Grant Maxie is motivated to come to work every day by things that would make others want to stay home: avian influenza, Q fever, H1N1 and West Nile virus, to name just a few.
The challenge of identifying, monitoring and testing for new and emerging diseases is what makes the director of U of G’s Animal Health Laboratory (AHL) keen to get to campus each morning ─ even after 40 years.
These days, he has a larger, newer and shinier “office” to come to as well. In October, the University officially opened the Pathobiology – Animal Health Laboratory building, a $62-million, four-storey, 126,000-square-foot hub for investigating diseases and solving animal and public health problems.
About one- third of the building is dedicated to AHL, which provides specialized diagnostic services for veterinarians and public- and private-sector clients as a partner in the Ontario Animal Health Surveillance Network with the Ontario Ministry of Agriculture, Food and Rural Affairs (OMAFRA).
Already recognized internationally as a leader in detecting and controlling infectious pathogens, AHL is now even better and stronger. Its testing and detection equipment is state-of-the-art, and its new laboratories are better configured and more elaborate.
Strolling along the hallways of the laboratory, which occupies the first and second floors of the new building, Maxie resembles a proud new father. “We have unique technology that distinguishes us, making us the most sophisticated veterinary diagnostic lab in Ontario.” There are open-concept laboratories that encourage cross-training. “The idea is that you can see what your colleagues are doing and share tasks and technology better.”
Specialized areas allow for detecting foreign animal diseases, testing for TSEs (rare degenerative brain disorders called transmissible spongiform encephalopathies), and performing a variety of enzyme-linked immunosorbent assays (ELISAs).
Cutting-edge machines do everything from determining causes of animal disease to characterizing viral gene sequences.
The building affords improved biosecurity and biocontainment too, especially for the postmortem suite and its enhanced containment labs. “Tighter security means we can deal better with bad bugs,” Maxie says. “We are not tracking anything in, and we are not taking anything home.”
Of course, it’s not just “new house” pride that has him so enthusiastic.

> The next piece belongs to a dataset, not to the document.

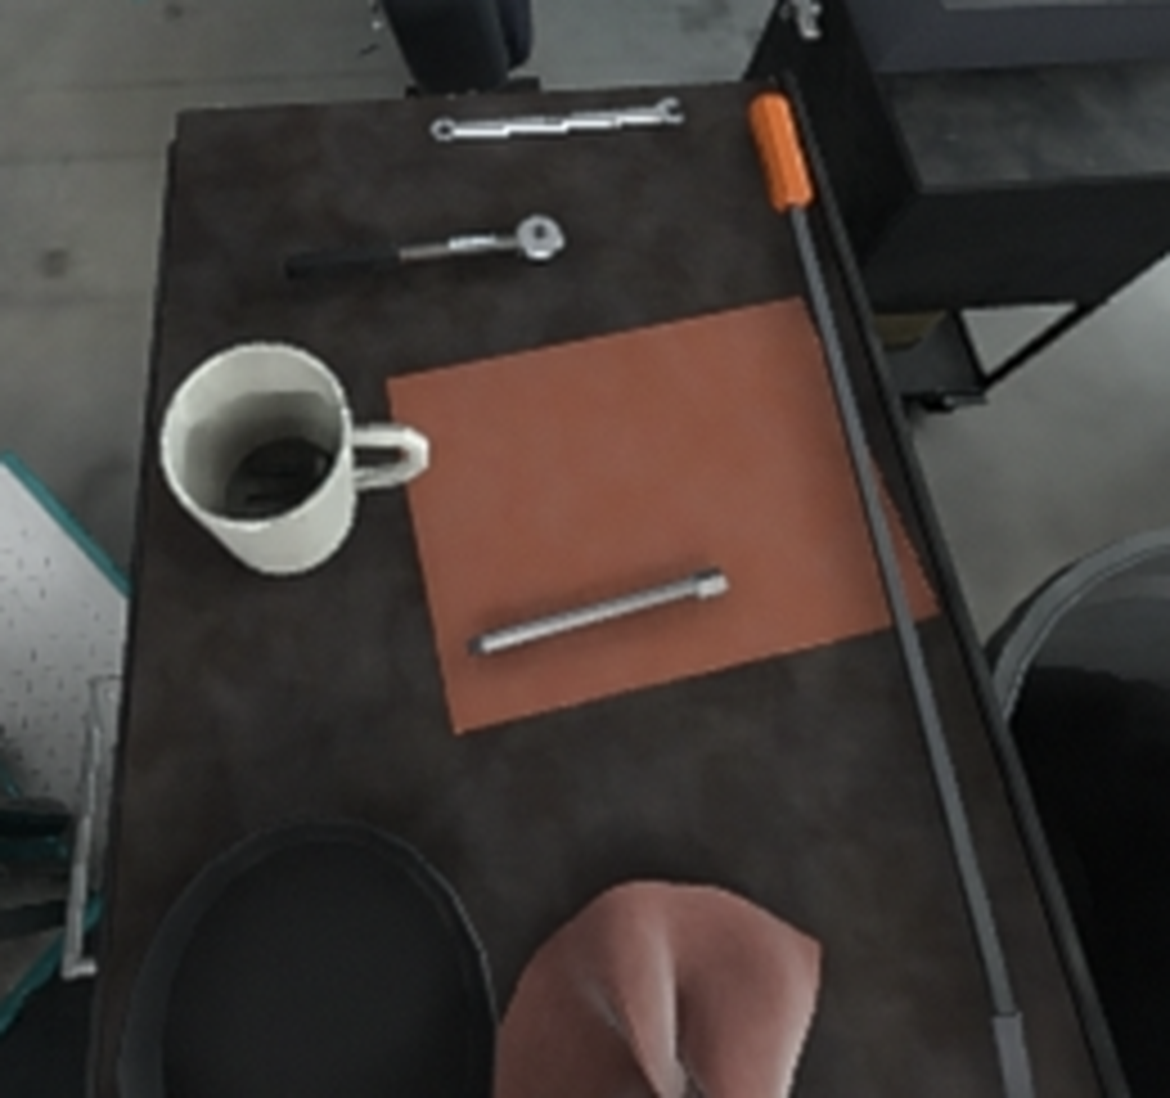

Rather, he knows that this is where the next disease outbreak will be monitored, an emerging pathogen detected, or a potentially dangerous disease prevented. “There is always something new emerging. We’re always in the front line ready to detect and help understand these challenges,” he says.
Among past challenges, AHL has monitored mad cow disease and rabies, provided expertise on zoonotic agents such as influenza A virus, and even helped solve a major international mystery. In 2007, tests conducted in AHL’s Laboratory Services helped explain how melamine-contaminated pet food was killing dogs and cats in North America. “That was a big event,” Maxie says.
He has led the laboratory since it moved to U of G in 1997 under the University’s enhanced partnership with OMAFRA. He oversees a staff of about 100 full- and part-time employees, including 17 veterinarians, all working as a team to provide excellent client service.
The Animal Health Laboratory is in the third year of a five-year, $7.5-million OMAFRA strategic investment in animal health that has supported more than 40 research and development projects. “It’s a big investment that has given us plenty of opportunity to move forward,” he says. OMAFRA also provided $25 million toward the new building.
Maxie came to Guelph in 1969 as a 23-year-old grad of the Western College of Veterinary Medicine in Saskatchewan. His subsequent PhD in clinical pathology took him to Kenya in 1974 to study protozoal disease for three years. “I was young and mobile and ready for an adventure.”
His future wife joined him in Kenya to work as a clinician at the University of Nairobi, and they were married in Kenya. Prof. Laura Smith-Maxie is a long-time OVC neurologist, and their two children are U of G graduates in engineering and math and in wildlife biology.
Maxie has worked as a faculty member in the Department of Pathobiology and as a pathologist for OMAFRA. He has edited the Canadian Veterinary Journal and the three-volume Jubb, Kennedy & Palmer’s Pathology of Domestic Animals, and has served on the council of the College of Veterinarians of Ontario.
“There has been a lot of evolution in this job,” he says. “Things just keep happening; it’s never boring!”